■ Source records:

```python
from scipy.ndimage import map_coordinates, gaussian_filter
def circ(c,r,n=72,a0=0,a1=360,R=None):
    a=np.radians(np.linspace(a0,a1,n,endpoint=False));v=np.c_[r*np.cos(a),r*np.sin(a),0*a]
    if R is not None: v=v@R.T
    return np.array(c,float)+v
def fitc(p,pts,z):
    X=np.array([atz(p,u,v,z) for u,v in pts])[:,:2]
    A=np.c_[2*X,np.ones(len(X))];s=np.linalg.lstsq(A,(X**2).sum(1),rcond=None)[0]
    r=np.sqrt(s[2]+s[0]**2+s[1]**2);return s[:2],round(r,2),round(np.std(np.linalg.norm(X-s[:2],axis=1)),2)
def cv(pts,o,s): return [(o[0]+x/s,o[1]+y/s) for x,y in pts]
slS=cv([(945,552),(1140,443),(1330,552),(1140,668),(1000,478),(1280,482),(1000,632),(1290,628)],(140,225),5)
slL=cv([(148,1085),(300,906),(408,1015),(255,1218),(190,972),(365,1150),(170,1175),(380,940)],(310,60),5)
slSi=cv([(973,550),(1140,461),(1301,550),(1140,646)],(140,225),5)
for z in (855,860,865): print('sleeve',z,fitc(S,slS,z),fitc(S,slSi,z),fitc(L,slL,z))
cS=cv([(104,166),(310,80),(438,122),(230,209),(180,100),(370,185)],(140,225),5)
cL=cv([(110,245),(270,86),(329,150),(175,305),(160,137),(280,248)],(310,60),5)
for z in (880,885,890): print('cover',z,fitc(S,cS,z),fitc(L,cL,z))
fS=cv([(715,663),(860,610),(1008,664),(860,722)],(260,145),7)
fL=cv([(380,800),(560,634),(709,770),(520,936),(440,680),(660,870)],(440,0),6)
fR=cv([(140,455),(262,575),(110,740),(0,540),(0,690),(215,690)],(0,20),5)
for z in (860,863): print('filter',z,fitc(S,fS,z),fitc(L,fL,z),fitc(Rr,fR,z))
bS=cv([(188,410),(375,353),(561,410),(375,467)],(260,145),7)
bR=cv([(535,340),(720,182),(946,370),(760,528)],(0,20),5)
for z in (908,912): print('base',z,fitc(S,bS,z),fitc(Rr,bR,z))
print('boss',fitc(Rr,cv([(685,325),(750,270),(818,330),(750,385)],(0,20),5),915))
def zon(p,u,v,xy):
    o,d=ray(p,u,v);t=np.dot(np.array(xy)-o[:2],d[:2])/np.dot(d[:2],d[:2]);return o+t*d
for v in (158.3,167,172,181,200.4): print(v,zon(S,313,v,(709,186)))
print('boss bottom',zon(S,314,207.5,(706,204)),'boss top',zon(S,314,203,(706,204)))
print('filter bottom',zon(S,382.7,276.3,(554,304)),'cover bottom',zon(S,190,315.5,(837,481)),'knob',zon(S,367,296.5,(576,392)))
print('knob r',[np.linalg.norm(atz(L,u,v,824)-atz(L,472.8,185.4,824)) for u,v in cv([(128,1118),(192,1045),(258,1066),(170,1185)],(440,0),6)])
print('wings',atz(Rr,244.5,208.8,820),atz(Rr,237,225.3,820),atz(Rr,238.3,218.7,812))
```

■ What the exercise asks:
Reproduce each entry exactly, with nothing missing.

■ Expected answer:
```python
from scipy.ndimage import map_coordinates, gaussian_filter
def circ(c,r,n=72,a0=0,a1=360,R=None):
    a=np.radians(np.linspace(a0,a1,n,endpoint=False));v=np.c_[r*np.cos(a),r*np.sin(a),0*a]
    if R is not None: v=v@R.T
    return np.array(c,float)+v
def fitc(p,pts,z):
    X=np.array([atz(p,u,v,z) for u,v in pts])[:,:2]
    A=np.c_[2*X,np.ones(len(X))];s=np.linalg.lstsq(A,(X**2).sum(1),rcond=None)[0]
    r=np.sqrt(s[2]+s[0]**2+s[1]**2);return s[:2],round(r,2),round(np.std(np.linalg.norm(X-s[:2],axis=1)),2)
def cv(pts,o,s): return [(o[0]+x/s,o[1]+y/s) for x,y in pts]
slS=cv([(945,552),(1140,443),(1330,552),(1140,668),(1000,478),(1280,482),(1000,632),(1290,628)],(140,225),5)
slL=cv([(148,1085),(300,906),(408,1015),(255,1218),(190,972),(365,1150),(170,1175),(380,940)],(310,60),5)
slSi=cv([(973,550),(1140,461),(1301,550),(1140,646)],(140,225),5)
for z in (855,860,865): print('sleeve',z,fitc(S,slS,z),fitc(S,slSi,z),fitc(L,slL,z))
cS=cv([(104,166),(310,80),(438,122),(230,209),(180,100),(370,185)],(140,225),5)
cL=cv([(110,245),(270,86),(329,150),(175,305),(160,137),(280,248)],(310,60),5)
for z in (880,885,890): print('cover',z,fitc(S,cS,z),fitc(L,cL,z))
fS=cv([(715,663),(860,610),(1008,664),(860,722)],(260,145),7)
fL=cv([(380,800),(560,634),(709,770),(520,936),(440,680),(660,870)],(440,0),6)
fR=cv([(140,455),(262,575),(110,740),(0,540),(0,690),(215,690)],(0,20),5)
for z in (860,863): print('filter',z,fitc(S,fS,z),fitc(L,fL,z),fitc(Rr,fR,z))
bS=cv([(188,410),(375,353),(561,410),(375,467)],(260,145),7)
bR=cv([(535,340),(720,182),(946,370),(760,528)],(0,20),5)
for z in (908,912): print('base',z,fitc(S,bS,z),fitc(Rr,bR,z))
print('boss',fitc(Rr,cv([(685,325),(750,270),(818,330),(750,385)],(0,20),5),915))
def zon(p,u,v,xy):
    o,d=ray(p,u,v);t=np.dot(np.array(xy)-o[:2],d[:2])/np.dot(d[:2],d[:2]);return o+t*d
for v in (158.3,167,172,181,200.4): print(v,zon(S,313,v,(709,186)))
print('boss bottom',zon(S,314,207.5,(706,204)),'boss top',zon(S,314,203,(706,204)))
print('filter bottom',zon(S,382.7,276.3,(554,304)),'cover bottom',zon(S,190,315.5,(837,481)),'knob',zon(S,367,296.5,(576,392)))
print('knob r',[np.linalg.norm(atz(L,u,v,824)-atz(L,472.8,185.4,824)) for u,v in cv([(128,1118),(192,1045),(258,1066),(170,1185)],(440,0),6)])
print('wings',atz(Rr,244.5,208.8,820),atz(Rr,237,225.3,820),atz(Rr,238.3,218.7,812))
```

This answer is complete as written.